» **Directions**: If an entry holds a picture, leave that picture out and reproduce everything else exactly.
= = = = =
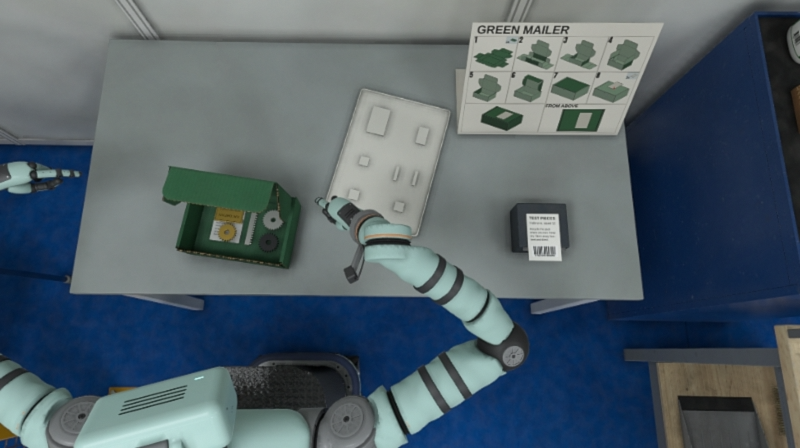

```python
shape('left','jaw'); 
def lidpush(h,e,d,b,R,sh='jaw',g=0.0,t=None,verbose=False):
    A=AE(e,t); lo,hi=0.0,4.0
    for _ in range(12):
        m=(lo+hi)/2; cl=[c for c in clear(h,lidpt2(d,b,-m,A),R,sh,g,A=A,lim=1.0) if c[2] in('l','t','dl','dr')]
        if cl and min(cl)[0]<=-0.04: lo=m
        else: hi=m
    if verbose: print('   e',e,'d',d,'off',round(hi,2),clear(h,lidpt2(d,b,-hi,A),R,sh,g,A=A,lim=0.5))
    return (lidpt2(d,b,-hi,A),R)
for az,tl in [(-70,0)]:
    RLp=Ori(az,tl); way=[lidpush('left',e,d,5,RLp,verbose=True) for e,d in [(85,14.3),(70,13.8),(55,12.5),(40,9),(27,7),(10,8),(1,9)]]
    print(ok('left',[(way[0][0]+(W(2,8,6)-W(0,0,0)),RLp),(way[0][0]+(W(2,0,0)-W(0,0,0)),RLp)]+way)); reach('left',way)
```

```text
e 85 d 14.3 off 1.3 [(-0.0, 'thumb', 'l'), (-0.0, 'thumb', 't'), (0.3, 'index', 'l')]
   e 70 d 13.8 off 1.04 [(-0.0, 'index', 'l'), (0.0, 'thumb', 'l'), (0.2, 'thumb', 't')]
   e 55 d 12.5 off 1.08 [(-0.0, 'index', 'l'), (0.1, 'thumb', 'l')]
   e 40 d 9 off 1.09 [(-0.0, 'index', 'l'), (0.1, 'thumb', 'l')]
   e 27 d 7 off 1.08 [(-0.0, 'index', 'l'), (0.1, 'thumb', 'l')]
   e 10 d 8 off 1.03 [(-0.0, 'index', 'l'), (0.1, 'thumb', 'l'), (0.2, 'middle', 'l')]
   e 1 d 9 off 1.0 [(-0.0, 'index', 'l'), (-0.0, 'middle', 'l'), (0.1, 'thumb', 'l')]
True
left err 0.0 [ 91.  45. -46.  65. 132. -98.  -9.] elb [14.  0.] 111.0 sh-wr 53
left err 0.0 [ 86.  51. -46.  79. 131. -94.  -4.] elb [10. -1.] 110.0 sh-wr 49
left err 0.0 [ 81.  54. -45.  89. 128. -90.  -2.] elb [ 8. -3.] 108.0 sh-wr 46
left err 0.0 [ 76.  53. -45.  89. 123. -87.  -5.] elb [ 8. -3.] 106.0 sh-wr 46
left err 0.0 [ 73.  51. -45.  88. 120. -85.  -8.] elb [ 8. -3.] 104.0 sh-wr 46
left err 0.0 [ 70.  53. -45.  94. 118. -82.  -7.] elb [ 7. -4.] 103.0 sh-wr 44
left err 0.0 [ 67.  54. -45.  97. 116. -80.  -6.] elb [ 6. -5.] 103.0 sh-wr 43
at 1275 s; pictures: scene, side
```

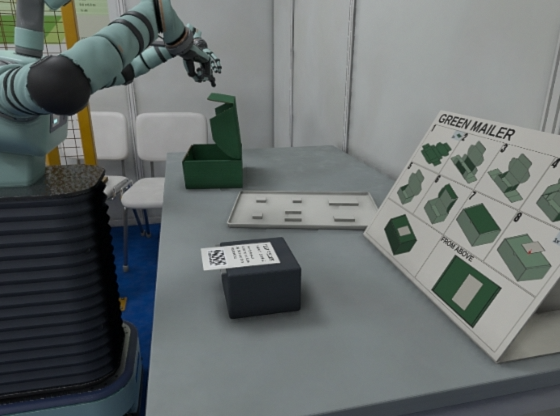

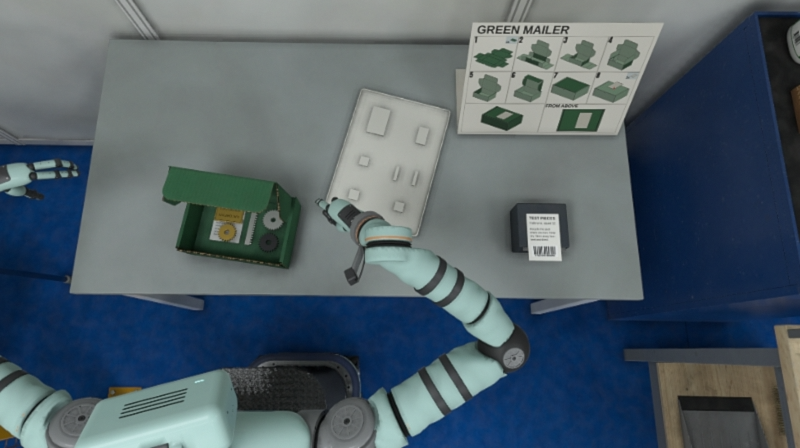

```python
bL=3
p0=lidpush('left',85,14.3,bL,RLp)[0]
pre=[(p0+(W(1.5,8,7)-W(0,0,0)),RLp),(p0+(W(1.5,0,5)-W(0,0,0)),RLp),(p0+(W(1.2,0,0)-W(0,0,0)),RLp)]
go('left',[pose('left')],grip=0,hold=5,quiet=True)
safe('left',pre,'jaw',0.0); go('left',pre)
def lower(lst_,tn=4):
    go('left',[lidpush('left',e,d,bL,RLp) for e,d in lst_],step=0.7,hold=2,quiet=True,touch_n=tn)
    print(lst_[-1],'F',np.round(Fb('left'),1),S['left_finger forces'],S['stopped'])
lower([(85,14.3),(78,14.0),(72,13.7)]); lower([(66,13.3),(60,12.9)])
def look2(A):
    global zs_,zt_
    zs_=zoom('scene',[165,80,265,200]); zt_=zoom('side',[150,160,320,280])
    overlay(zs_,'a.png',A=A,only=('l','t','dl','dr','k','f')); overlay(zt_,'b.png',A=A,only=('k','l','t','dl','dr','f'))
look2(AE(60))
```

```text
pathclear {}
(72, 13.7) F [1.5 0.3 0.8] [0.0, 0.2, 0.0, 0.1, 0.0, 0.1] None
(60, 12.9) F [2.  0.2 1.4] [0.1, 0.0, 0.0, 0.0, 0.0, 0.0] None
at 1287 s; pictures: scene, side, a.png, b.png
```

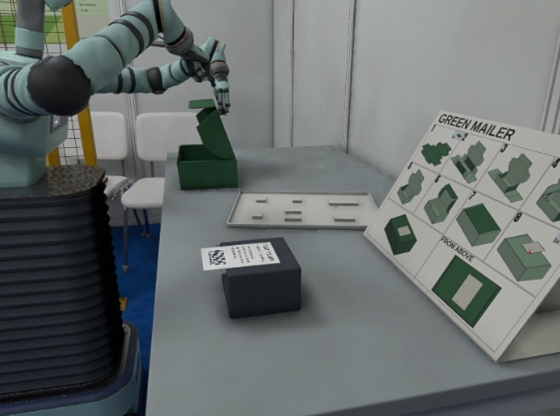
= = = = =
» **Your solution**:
```python
shape('left','jaw'); 
def lidpush(h,e,d,b,R,sh='jaw',g=0.0,t=None,verbose=False):
    A=AE(e,t); lo,hi=0.0,4.0
    for _ in range(12):
        m=(lo+hi)/2; cl=[c for c in clear(h,lidpt2(d,b,-m,A),R,sh,g,A=A,lim=1.0) if c[2] in('l','t','dl','dr')]
        if cl and min(cl)[0]<=-0.04: lo=m
        else: hi=m
    if verbose: print('   e',e,'d',d,'off',round(hi,2),clear(h,lidpt2(d,b,-hi,A),R,sh,g,A=A,lim=0.5))
    return (lidpt2(d,b,-hi,A),R)
for az,tl in [(-70,0)]:
    RLp=Ori(az,tl); way=[lidpush('left',e,d,5,RLp,verbose=True) for e,d in [(85,14.3),(70,13.8),(55,12.5),(40,9),(27,7),(10,8),(1,9)]]
    print(ok('left',[(way[0][0]+(W(2,8,6)-W(0,0,0)),RLp),(way[0][0]+(W(2,0,0)-W(0,0,0)),RLp)]+way)); reach('left',way)
```

```text
e 85 d 14.3 off 1.3 [(-0.0, 'thumb', 'l'), (-0.0, 'thumb', 't'), (0.3, 'index', 'l')]
   e 70 d 13.8 off 1.04 [(-0.0, 'index', 'l'), (0.0, 'thumb', 'l'), (0.2, 'thumb', 't')]
   e 55 d 12.5 off 1.08 [(-0.0, 'index', 'l'), (0.1, 'thumb', 'l')]
   e 40 d 9 off 1.09 [(-0.0, 'index', 'l'), (0.1, 'thumb', 'l')]
   e 27 d 7 off 1.08 [(-0.0, 'index', 'l'), (0.1, 'thumb', 'l')]
   e 10 d 8 off 1.03 [(-0.0, 'index', 'l'), (0.1, 'thumb', 'l'), (0.2, 'middle', 'l')]
   e 1 d 9 off 1.0 [(-0.0, 'index', 'l'), (-0.0, 'middle', 'l'), (0.1, 'thumb', 'l')]
True
left err 0.0 [ 91.  45. -46.  65. 132. -98.  -9.] elb [14.  0.] 111.0 sh-wr 53
left err 0.0 [ 86.  51. -46.  79. 131. -94.  -4.] elb [10. -1.] 110.0 sh-wr 49
left err 0.0 [ 81.  54. -45.  89. 128. -90.  -2.] elb [ 8. -3.] 108.0 sh-wr 46
left err 0.0 [ 76.  53. -45.  89. 123. -87.  -5.] elb [ 8. -3.] 106.0 sh-wr 46
left err 0.0 [ 73.  51. -45.  88. 120. -85.  -8.] elb [ 8. -3.] 104.0 sh-wr 46
left err 0.0 [ 70.  53. -45.  94. 118. -82.  -7.] elb [ 7. -4.] 103.0 sh-wr 44
left err 0.0 [ 67.  54. -45.  97. 116. -80.  -6.] elb [ 6. -5.] 103.0 sh-wr 43
at 1275 s; pictures: scene, side
```



```python
bL=3
p0=lidpush('left',85,14.3,bL,RLp)[0]
pre=[(p0+(W(1.5,8,7)-W(0,0,0)),RLp),(p0+(W(1.5,0,5)-W(0,0,0)),RLp),(p0+(W(1.2,0,0)-W(0,0,0)),RLp)]
go('left',[pose('left')],grip=0,hold=5,quiet=True)
safe('left',pre,'jaw',0.0); go('left',pre)
def lower(lst_,tn=4):
    go('left',[lidpush('left',e,d,bL,RLp) for e,d in lst_],step=0.7,hold=2,quiet=True,touch_n=tn)
    print(lst_[-1],'F',np.round(Fb('left'),1),S['left_finger forces'],S['stopped'])
lower([(85,14.3),(78,14.0),(72,13.7)]); lower([(66,13.3),(60,12.9)])
def look2(A):
    global zs_,zt_
    zs_=zoom('scene',[165,80,265,200]); zt_=zoom('side',[150,160,320,280])
    overlay(zs_,'a.png',A=A,only=('l','t','dl','dr','k','f')); overlay(zt_,'b.png',A=A,only=('k','l','t','dl','dr','f'))
look2(AE(60))
```

```text
pathclear {}
(72, 13.7) F [1.5 0.3 0.8] [0.0, 0.2, 0.0, 0.1, 0.0, 0.1] None
(60, 12.9) F [2.  0.2 1.4] [0.1, 0.0, 0.0, 0.0, 0.0, 0.0] None
at 1287 s; pictures: scene, side, a.png, b.png
```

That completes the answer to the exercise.